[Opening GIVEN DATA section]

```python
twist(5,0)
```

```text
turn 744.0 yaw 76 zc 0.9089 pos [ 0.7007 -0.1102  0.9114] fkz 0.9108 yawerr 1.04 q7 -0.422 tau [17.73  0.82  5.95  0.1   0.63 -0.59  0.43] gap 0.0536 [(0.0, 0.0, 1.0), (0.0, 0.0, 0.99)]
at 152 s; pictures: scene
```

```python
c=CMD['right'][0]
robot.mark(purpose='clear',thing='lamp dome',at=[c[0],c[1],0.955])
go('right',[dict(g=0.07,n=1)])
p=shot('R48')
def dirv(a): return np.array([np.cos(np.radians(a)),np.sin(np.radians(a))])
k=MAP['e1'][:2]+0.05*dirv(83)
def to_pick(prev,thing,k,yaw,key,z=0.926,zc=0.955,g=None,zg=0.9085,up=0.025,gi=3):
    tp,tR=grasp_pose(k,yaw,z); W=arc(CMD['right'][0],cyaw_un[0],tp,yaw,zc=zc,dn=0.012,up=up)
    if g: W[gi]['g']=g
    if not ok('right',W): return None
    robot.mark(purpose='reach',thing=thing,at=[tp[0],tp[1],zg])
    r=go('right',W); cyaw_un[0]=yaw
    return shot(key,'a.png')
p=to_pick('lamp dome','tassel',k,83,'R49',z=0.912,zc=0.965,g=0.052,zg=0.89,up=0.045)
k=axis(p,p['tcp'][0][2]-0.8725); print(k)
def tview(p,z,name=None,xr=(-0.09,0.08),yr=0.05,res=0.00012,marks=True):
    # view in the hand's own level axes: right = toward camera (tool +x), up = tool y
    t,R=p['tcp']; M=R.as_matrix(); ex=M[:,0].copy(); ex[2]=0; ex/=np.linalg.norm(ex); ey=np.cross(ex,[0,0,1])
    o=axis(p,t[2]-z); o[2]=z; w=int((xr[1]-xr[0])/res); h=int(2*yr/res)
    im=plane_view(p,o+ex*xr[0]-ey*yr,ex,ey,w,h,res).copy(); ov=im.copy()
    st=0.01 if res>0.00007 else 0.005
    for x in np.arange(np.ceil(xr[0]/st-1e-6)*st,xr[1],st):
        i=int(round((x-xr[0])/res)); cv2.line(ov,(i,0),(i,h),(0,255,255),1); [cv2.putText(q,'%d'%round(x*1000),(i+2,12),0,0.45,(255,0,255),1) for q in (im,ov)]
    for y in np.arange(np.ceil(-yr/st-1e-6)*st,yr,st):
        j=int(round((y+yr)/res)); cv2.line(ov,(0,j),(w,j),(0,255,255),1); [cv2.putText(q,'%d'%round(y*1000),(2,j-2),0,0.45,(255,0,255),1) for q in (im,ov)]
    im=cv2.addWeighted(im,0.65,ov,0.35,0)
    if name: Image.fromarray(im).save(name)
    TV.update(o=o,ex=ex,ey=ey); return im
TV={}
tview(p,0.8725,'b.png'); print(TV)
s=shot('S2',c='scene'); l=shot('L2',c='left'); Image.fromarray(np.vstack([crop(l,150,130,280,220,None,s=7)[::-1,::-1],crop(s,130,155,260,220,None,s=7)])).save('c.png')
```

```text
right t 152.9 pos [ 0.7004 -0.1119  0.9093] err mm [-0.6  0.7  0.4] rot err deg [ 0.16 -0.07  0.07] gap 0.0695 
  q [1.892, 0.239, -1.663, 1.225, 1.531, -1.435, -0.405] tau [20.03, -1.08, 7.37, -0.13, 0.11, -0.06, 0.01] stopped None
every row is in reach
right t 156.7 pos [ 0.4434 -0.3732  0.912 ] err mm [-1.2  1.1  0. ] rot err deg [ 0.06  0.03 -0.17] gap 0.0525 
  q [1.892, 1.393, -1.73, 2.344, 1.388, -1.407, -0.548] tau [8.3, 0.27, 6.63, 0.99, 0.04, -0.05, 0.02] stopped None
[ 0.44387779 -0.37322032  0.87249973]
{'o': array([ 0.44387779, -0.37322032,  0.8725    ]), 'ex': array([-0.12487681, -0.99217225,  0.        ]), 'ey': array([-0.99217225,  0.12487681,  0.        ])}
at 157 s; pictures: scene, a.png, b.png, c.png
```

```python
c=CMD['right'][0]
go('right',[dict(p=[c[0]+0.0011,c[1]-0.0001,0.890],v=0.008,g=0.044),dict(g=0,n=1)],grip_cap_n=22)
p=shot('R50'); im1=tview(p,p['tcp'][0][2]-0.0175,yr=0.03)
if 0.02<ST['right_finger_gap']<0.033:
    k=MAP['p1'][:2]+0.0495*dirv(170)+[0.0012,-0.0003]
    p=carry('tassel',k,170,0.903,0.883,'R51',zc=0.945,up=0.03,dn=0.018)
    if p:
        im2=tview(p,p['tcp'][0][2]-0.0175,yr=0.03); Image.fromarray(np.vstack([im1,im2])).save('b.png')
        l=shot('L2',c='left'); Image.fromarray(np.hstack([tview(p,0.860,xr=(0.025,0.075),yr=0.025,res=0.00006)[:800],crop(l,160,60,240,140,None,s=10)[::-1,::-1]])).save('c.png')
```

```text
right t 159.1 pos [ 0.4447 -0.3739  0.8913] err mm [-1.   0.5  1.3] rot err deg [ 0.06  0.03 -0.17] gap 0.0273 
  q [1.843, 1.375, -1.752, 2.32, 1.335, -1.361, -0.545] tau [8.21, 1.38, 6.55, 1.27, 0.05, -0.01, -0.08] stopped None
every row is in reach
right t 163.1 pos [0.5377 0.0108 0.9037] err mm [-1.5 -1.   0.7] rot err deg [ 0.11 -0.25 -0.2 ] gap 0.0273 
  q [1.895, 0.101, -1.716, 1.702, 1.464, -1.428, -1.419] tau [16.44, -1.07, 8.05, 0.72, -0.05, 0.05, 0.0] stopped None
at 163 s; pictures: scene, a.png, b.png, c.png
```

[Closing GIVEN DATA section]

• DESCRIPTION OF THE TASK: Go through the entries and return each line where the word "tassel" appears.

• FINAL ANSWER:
p=to_pick('lamp dome','tassel',k,83,'R49',z=0.912,zc=0.965,g=0.052,zg=0.89,up=0.045)
    p=carry('tassel',k,170,0.903,0.883,'R51',zc=0.945,up=0.03,dn=0.018)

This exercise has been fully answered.